その画面には『ロマン』の様子が映し出されている。
「いつの間にこんなものが……?」
「数週間前、俺が解体の仕事中に酔っ払い客が来て困ってただろ? あれから監視カメラで店内を確認できるようにしたんだ」
そう言われ、あたしはフッと肩の力を抜いた。
河田さんはすべて見ていたのか。
「ごめんなさい。すぐに開店してきます」
「いや、今日はもういい。解体作業もこの『お客様』で最後だ。少し早めに終わればいいよ」
河田さんはそう言い、微笑んだ。
あたしに気を使ってそう言ってくれているのがわかり、あたしは申し訳ない気分になった。
「それなら、片づけの手伝いをします」
あたしはそう言い、派手なカッパを着て切断された『お客様』の肉片をホウキで拾い集め始めたのだった。
☆☆☆
1人の『お客様』を解体するのにかかる時間は10分から20分程度。
今日は時間があるからのこぎりを使っているけれど、昨日は『お客様』が多かったため電気のこぎりを使っていたそうだ。

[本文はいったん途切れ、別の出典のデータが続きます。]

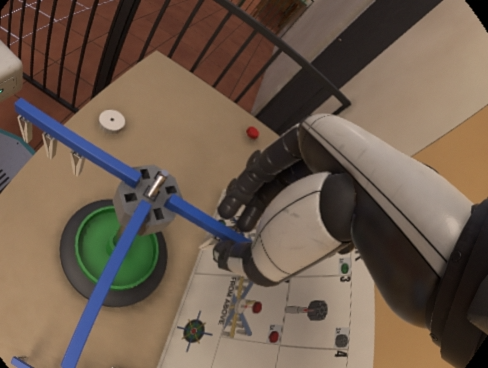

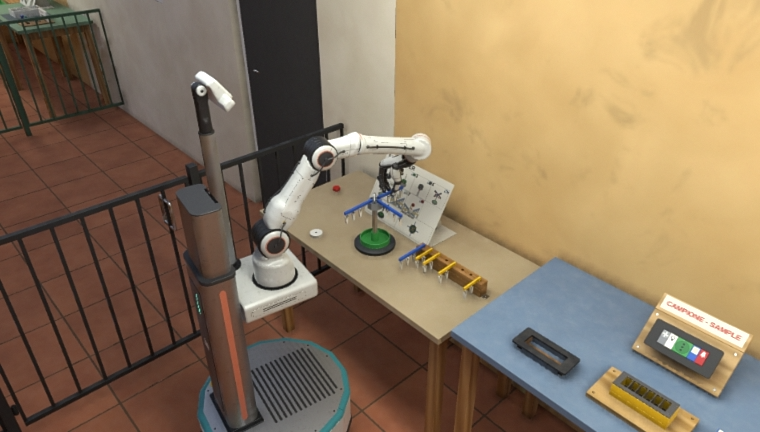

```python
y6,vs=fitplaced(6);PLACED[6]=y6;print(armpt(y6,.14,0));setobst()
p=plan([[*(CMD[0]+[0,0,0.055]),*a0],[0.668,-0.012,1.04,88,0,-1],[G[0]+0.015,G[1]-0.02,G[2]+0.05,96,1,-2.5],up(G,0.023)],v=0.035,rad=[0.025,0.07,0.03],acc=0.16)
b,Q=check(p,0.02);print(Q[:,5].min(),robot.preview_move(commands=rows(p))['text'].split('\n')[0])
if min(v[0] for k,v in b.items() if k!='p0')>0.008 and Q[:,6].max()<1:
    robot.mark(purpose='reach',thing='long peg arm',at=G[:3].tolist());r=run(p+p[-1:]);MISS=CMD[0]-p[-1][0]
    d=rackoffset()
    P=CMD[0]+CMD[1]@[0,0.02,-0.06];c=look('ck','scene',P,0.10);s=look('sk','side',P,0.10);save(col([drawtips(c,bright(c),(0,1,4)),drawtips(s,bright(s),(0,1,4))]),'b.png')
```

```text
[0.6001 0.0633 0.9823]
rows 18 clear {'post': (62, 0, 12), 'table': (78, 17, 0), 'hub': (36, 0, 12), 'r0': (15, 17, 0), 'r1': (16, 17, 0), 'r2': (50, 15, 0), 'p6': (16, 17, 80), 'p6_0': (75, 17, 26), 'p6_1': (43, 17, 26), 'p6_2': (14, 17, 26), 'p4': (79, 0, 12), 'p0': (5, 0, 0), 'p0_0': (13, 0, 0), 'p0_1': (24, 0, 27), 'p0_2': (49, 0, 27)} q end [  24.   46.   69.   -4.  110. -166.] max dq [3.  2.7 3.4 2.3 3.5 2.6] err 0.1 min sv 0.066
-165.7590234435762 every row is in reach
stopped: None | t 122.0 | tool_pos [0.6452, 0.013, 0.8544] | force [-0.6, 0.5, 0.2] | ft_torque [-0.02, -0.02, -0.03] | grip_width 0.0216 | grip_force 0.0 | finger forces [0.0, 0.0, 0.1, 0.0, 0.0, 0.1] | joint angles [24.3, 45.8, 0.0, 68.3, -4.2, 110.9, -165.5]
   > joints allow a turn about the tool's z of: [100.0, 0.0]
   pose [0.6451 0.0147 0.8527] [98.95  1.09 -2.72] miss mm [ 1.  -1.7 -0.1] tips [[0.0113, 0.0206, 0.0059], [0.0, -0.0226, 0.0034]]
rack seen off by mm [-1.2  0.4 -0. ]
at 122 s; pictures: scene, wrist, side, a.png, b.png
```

両手足を切断されたさっきの『お客様』はとても眠そうな顔をしている。
体がバラバラになることで、徐々に魂が体から抜けていっている状態だ。
「もうすぐで終わりますからね」
河田さんの声にも軽く頷くだけで、すでに声は出ない様子だ。
河田さんは『お客様』の腹部に鋭利な刃物を突き立て、それで一気に皮膚を引き裂いた。
腹部からはドロッとした紫色の血液が流れ出し、吐き気を感じさせる匂いが充満する。
「モコちゃん。気分が悪くなるからここにいない方がいい」
「……わかってます」
あたしはそう返事をするだけで、その場から動かずにいた。
人の体から魂が抜ける瞬間を見てみたいと思った。
河田さんはチラリとあたしを見て、すぐに作業を再開させた。
腹部に手を突っ込み、中の臓器をかきだす。